Rounded Corners, Drop Shadows, and Other Inconvenient Facts of Life

One of our favorite internal discussions--right up there with the true cause of global warming and why folks can't seem to park in one space--concerns the best way to do rounded corners, drop shadows, translucent backgrounds, and other tasty browser candy. Here are techniques from three of Yahoo!'s finest front-end engineers, Scott Schiller, Leslie Sommer, and Hedger Wang:

  • Even More Rounded Corners with CSS - Scott's work showed throughout Yahoo! Photos, and is starting to be seen here and there on Flickr. Examples here are single-image, PNG-based, fluid rounded corner dialogs with support for borders, alpha transparency, gradients, patterns, and more.
  • CSS Mojo: Adding Visual Polish To Your Pages - Leslie's presentation for Web Design World 2007. Four examples, including rounded corners with solid background and image-free "pointy tail," two-sided translucent drop shadows with and without translucent content areas and gradients, and four-sided "glowy shadows." Leslie's technique is easy on the markup, uses no Javascript, and is (mostly) semantically valid; currently it's being used in Mash, 360, and other places.
  • Single-Image Backgrounds - Hedger's examples stretch and apply translucency to a single image, to achieve maximum flexibility with minimum markup and server load. Look for Hedger's magic boxes in a future version of Yahoo! Groups.

If you're feeling overwhelmed, remember that your voice counts. Ask questions, especially when a decoration-heavy design flies over the wall between design and engineering and lands on your desk. Is all that really necessary? Does it add meaning to the page, or is it just really pretty?

And if you're tired of the wall, try a few of these suggestions:

Tearing Down the Wall between Design and Front-End Engineering

  • Show up early. If possible, get to that very first meeting, when everything is still up in the air. By doing so you will make clear to your product manager, your designer, and your back-end support that front-end engineering is a discipline at least as important as any of theirs.
  • Make your presence known. Contribute bright ideas, and ask hard questions. If your designer is asking for something that's only going to make sense in Safari, be loud and clear when you point out that most of your audience is still using IE, and deserves the full experience. Understand the tools available to you; there are a ton upstairs in the Yahoo!
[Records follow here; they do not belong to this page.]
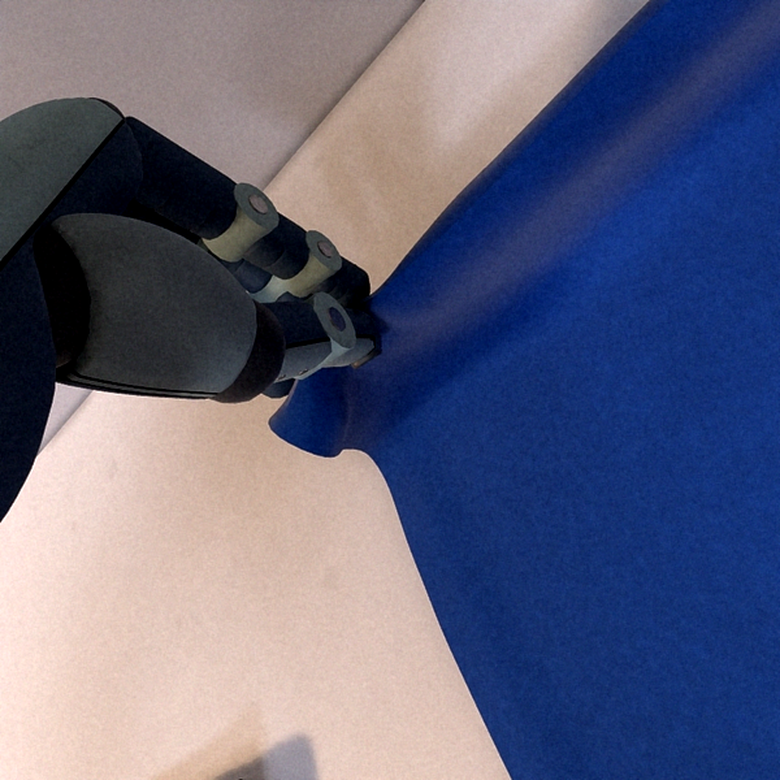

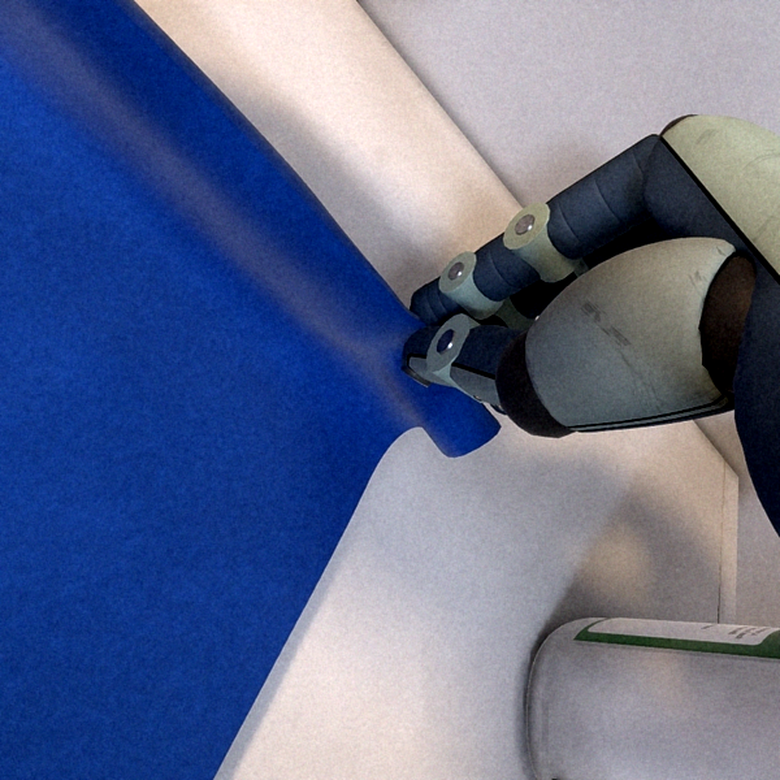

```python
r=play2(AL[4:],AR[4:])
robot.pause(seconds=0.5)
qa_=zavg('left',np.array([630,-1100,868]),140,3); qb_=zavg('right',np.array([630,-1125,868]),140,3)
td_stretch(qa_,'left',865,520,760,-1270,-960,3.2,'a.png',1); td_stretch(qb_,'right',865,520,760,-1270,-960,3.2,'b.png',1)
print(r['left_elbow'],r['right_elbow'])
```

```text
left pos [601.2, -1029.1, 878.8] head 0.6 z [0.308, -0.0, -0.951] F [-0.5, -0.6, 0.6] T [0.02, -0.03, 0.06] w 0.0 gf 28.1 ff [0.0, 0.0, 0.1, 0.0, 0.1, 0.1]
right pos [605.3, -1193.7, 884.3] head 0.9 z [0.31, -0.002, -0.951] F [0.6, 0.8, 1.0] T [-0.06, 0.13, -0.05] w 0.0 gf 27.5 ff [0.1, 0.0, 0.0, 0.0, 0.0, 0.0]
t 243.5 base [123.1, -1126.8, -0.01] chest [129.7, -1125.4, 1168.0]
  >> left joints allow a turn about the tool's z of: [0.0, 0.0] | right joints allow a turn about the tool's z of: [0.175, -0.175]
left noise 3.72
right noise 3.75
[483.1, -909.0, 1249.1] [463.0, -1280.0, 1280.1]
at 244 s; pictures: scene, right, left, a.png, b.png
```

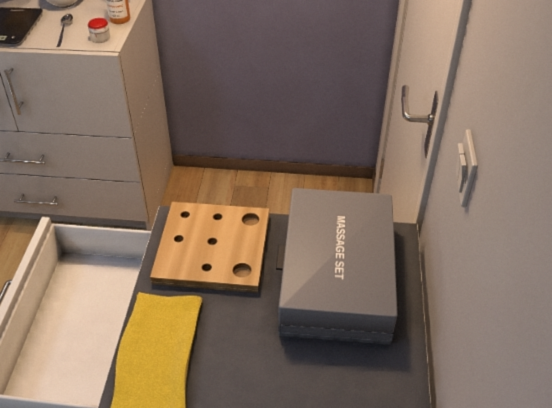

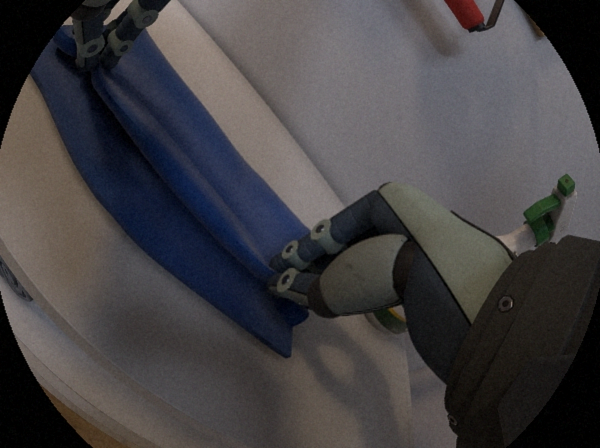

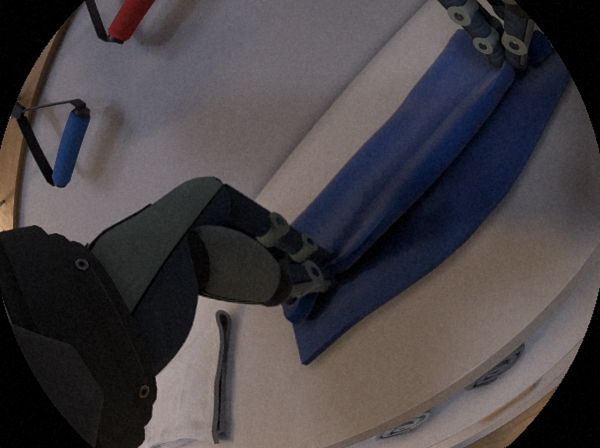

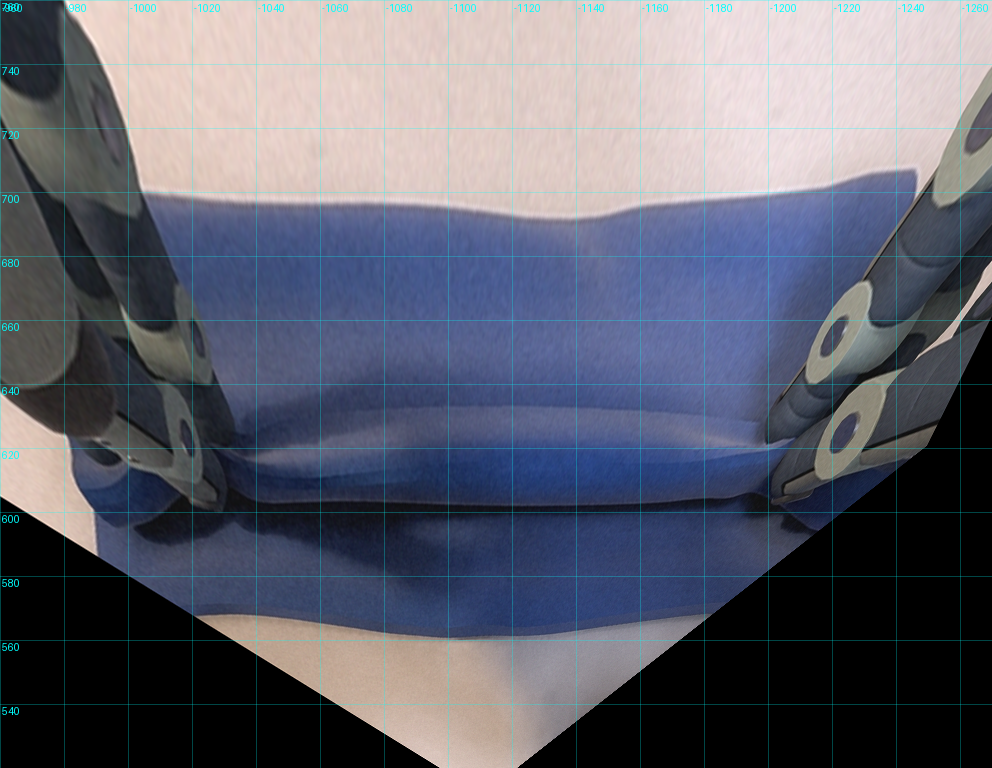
User Interface section. (First-time visitors should pay special attention to the Grids, Reset, and Fonts sections.)
  • Be a champion of the New. Prototype those sweet new approaches; make sure your designer knows you are actually interested in building the new stuff, not just thinking up reasons why the old stuff is sufficient and should not be changed. And, speaking of which:
  • Release the Old. This is especially important if you had anything to do with the previous version's design or implementation; your designer is dealing with enough stress as it is without having to worry about potential foot-dragging from you. Make a special point--yes, say it out loud, or in an e-mail--of telling the rest of your team that you are ready, willing, and able to move things along to the next level.
  • Just say Yes. Remember the first rule of improvisational comedy: no suggestion, no matter how bizarre, can ever be met with resistance. This is especially true during those early brainstorming meetings; whatever it is, take it, run with it, make it even crazier, and toss it back. Designers love this; it takes away their chief source of anxiety, the possibility that they're promising something that you can't deliver.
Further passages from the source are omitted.